# Initial conditions

Conditions imposed in formulating the Cauchy problem for differential equations. For an ordinary differential equation in the form

$$\tag{1 } u ^ {(} m) = F ( t, u , u ^ \prime \dots u ^ {( m - 1) } ) ,$$

the initial conditions prescribe the values of the derivatives (Cauchy data):

$$\tag{2 } u ( t _ {0} ) = u _ {0} \dots u ^ {( m - 1) } ( t _ {0} ) = u _ {0} ^ {( m - 1) } ,$$

where $( t _ {0} , u _ {0} \dots u _ {0} ^ {( m - 1) } )$ is an arbitrary fixed point of the domain of definition of the function $F$; this point is known as the initial point of the required solution. The Cauchy problem (1), (2) is often called an initial value problem.
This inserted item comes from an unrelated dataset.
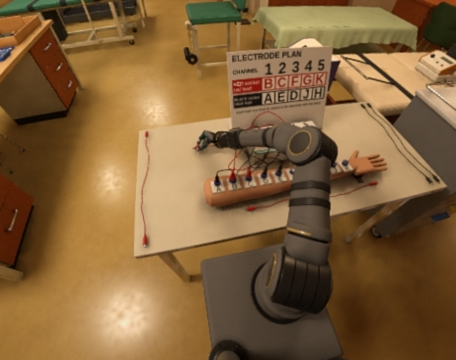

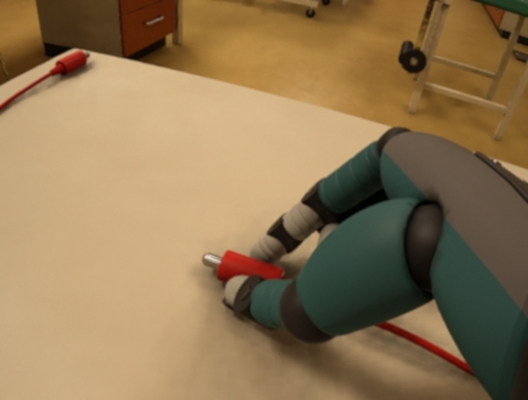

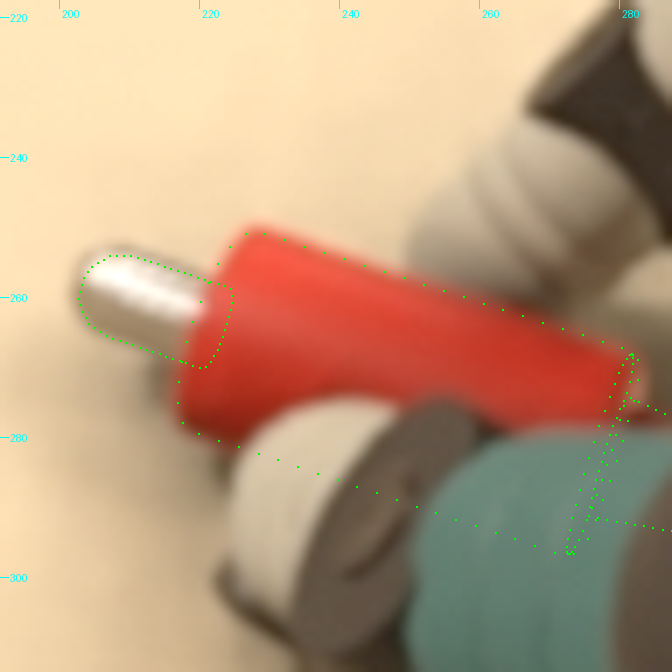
For a partial differential equation, written in normal form with respect to a distinguished variable $t$,

$$Lu = \ \frac{\partial ^ {m} u }{\partial t ^ {m} } - F \left ( x, t,\ \frac{\partial ^ {\alpha + k } u }{\partial x ^ \alpha \partial t ^ {k} } \right ) = 0,$$

$$| \alpha | + k \leq N,\ 0 \leq k < m,\ x = ( x _ {1} \dots x _ {n} ),$$

the initial conditions consist in prescribing the values of the derivatives (Cauchy data)

$$\left . \frac{\partial ^ {k} u }{\partial t ^ {k} } \right | _ {t = 0 } = \ \phi _ {k} ( x),\ \ k = 0 \dots m - 1,$$

of the required solution $u ( x, t)$ on the hyperplane $t = 0$( the support of the initial conditions).